Since development and QA started collaborating on test data, the new APIs that were produced have put power back in the hands of QA. They are now able to create and refresh any data they need whenever they need it. This reduced a key bottleneck so work is now spending less time in test.
We got a bonus when we noticed that QA now had more time available as they didn’t need to constantly chase people. Our automated coverage has increased as a result of having more time to pay down some test debt.

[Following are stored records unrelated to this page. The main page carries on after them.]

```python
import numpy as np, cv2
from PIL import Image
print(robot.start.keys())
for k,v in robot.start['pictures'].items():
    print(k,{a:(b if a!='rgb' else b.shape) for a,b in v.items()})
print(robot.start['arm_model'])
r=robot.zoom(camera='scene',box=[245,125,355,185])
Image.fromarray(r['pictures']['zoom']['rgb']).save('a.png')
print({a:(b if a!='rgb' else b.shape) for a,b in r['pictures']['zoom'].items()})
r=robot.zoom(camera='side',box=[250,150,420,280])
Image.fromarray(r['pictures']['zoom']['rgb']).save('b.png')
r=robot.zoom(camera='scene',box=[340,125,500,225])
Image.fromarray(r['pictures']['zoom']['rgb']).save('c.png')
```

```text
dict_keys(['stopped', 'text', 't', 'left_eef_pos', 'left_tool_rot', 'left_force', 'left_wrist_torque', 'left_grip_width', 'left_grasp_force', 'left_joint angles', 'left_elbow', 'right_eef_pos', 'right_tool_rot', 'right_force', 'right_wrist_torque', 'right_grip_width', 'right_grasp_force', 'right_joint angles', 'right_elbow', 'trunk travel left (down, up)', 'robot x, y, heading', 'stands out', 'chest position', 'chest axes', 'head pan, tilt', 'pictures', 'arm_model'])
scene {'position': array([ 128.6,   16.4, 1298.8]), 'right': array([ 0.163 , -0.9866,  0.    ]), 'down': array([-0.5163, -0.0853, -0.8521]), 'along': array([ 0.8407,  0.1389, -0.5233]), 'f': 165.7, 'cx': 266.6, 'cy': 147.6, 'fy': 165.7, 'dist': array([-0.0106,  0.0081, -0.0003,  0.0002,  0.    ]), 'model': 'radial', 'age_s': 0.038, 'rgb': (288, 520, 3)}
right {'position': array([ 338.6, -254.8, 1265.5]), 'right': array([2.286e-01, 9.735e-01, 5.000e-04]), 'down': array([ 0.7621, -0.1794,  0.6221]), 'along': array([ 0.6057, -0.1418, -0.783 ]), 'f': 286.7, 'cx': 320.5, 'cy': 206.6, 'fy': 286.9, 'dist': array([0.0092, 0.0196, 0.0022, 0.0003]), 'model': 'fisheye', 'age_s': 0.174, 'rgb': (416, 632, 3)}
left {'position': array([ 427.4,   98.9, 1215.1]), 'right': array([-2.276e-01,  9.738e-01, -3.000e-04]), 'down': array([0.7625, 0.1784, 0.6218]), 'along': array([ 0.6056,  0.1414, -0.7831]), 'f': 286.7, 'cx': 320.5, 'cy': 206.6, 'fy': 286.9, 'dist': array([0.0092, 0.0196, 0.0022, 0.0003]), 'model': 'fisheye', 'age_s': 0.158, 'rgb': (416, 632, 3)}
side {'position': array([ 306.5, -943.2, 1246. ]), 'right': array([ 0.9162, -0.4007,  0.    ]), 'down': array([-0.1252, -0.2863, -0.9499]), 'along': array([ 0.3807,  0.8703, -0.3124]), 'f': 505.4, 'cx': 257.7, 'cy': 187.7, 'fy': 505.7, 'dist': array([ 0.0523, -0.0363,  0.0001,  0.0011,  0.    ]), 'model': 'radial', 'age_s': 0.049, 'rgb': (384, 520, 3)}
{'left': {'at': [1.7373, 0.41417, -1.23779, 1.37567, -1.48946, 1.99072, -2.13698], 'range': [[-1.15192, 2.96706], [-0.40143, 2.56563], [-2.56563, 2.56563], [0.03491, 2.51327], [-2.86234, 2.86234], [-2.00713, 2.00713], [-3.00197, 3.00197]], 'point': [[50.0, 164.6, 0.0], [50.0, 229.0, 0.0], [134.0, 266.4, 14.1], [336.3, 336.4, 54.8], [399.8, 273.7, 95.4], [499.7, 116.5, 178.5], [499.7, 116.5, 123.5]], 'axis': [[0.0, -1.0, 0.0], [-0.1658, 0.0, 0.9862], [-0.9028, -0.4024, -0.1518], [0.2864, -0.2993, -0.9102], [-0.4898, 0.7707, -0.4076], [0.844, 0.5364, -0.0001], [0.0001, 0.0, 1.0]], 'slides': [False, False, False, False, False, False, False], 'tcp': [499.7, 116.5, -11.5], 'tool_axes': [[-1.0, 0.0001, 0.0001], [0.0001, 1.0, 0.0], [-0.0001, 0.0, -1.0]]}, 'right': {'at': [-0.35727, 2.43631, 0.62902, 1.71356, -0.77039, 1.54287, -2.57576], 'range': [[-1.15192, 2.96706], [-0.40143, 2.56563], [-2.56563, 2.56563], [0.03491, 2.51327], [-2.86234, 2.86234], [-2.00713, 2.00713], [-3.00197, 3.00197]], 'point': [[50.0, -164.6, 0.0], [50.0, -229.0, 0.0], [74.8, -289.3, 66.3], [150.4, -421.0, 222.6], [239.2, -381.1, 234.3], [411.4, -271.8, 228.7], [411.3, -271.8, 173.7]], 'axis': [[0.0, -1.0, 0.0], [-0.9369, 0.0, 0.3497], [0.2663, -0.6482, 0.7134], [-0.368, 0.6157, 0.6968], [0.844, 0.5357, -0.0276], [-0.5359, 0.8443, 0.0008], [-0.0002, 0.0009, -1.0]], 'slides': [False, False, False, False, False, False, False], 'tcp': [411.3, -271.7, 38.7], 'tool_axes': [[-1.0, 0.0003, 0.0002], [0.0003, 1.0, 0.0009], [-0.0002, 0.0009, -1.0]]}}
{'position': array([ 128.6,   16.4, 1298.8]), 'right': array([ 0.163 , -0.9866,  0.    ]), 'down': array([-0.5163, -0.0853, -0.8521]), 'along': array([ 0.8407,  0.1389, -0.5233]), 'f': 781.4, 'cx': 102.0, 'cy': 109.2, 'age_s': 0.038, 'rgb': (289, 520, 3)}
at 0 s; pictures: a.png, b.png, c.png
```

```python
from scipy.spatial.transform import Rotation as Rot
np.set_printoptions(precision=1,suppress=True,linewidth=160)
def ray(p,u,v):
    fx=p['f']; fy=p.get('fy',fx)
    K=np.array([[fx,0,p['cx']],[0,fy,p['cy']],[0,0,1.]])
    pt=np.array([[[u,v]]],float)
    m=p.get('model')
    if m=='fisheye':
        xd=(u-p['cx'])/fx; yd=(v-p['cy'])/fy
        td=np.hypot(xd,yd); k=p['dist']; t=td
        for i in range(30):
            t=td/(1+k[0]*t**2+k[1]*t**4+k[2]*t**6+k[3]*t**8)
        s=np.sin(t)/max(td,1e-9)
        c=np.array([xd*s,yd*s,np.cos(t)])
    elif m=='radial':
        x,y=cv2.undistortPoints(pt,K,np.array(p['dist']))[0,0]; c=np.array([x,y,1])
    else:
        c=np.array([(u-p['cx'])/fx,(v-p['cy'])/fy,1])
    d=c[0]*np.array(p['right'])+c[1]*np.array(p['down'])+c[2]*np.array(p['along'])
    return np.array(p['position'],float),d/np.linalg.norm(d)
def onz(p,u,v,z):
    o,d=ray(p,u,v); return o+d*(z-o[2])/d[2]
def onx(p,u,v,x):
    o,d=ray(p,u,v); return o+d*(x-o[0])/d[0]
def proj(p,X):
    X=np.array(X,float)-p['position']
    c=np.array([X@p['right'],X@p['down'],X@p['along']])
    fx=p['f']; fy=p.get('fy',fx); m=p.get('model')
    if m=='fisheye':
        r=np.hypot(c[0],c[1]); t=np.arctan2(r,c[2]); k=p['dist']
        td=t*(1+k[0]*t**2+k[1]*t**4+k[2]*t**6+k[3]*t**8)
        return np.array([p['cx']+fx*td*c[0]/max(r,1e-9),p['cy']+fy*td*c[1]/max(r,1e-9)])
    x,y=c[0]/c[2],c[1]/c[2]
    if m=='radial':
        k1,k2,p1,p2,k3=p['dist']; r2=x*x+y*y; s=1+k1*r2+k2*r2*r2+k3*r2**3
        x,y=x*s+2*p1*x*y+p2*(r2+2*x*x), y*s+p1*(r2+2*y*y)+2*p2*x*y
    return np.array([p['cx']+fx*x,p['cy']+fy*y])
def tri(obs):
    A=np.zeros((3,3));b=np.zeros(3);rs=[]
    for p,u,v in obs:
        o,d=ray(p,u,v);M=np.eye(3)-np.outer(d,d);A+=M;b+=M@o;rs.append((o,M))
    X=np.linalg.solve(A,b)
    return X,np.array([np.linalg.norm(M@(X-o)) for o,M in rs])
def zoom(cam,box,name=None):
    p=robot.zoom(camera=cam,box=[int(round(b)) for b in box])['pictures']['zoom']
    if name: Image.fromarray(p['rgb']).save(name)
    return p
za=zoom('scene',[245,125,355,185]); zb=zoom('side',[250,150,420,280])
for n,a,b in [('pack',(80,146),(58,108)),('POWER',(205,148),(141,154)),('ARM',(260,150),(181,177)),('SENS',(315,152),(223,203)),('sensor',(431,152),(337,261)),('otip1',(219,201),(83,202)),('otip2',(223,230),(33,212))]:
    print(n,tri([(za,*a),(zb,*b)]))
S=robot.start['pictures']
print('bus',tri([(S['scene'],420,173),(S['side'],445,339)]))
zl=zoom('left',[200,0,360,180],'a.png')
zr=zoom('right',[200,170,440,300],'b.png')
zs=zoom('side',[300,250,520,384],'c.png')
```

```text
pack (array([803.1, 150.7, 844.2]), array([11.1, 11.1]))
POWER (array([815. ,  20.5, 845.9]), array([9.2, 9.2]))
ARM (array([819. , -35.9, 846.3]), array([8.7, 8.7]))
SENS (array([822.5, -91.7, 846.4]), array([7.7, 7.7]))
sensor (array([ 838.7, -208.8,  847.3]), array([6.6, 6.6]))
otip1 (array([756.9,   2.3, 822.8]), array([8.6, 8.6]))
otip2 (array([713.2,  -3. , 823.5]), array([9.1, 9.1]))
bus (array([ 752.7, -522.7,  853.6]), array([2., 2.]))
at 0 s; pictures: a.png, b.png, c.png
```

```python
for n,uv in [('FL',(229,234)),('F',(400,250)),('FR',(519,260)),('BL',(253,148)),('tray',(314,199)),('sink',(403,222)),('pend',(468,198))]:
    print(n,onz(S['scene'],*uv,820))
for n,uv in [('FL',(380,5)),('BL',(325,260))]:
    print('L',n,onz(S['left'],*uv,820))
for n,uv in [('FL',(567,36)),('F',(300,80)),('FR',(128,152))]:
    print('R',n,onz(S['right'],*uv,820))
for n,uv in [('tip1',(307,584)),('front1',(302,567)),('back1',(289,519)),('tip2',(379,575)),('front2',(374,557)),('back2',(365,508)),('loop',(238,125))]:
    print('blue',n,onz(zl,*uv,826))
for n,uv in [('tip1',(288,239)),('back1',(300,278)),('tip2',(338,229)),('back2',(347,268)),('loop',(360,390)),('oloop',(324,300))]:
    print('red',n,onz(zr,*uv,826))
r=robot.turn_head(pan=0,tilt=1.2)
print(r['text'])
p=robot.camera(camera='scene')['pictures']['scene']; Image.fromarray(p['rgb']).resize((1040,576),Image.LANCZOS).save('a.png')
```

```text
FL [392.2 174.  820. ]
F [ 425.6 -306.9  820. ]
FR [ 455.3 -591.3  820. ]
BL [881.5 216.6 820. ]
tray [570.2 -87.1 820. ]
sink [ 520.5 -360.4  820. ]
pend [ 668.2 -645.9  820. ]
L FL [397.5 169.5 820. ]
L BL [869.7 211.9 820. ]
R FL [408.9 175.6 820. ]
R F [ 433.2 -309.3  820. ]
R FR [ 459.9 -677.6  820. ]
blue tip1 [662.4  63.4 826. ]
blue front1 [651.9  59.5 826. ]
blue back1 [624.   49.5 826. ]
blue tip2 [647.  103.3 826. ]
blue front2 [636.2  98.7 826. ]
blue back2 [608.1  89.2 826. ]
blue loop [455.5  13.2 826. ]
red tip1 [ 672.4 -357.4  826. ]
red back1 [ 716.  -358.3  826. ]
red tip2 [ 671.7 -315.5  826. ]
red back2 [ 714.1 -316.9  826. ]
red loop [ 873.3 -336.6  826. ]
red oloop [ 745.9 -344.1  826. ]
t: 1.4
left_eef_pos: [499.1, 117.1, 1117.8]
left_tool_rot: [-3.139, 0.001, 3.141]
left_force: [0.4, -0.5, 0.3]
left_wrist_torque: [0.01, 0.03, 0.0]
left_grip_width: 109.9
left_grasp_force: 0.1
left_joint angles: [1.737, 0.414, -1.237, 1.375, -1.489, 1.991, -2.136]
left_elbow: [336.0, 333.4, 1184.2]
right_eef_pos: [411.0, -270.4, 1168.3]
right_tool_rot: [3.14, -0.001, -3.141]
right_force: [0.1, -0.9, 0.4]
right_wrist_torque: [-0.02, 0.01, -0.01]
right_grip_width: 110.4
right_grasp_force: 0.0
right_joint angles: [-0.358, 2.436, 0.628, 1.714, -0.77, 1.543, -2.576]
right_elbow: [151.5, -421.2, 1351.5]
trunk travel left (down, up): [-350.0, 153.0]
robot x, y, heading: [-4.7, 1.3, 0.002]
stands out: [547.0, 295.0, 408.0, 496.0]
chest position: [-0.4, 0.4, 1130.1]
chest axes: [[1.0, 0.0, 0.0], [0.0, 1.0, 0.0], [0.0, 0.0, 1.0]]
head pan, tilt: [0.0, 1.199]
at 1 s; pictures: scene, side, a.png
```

As QA and dev are now working more closely together on test data, we’ve also noticed a reduction in bugs being raised. We think this is because dev has a clearer picture of what’s going to be tested before they start work on the features. Somebody said they were planning a joint demo next week.
How to get started
Here are the top points I always encourage when an organisation starts to think more about their test data managment:
- Document and share your strategy
- Update your policies to include test data management requirements, specifically the definition of done
- Document your work capacity profiles, providing a protected percentage for QA innovation and debt pay-down
- Identify test data requirements as early as possible, get them documented on the tickets when you refine them
- Devolve accountability for test data to the teams who will be actually using the data to do their job
Agile test data management is a little niche but it’s very important. Any area that is hampered by dependencies or fragility deserves our attention if we are truly interested in succeeding.
What are your hallmarks of good or bad test data management?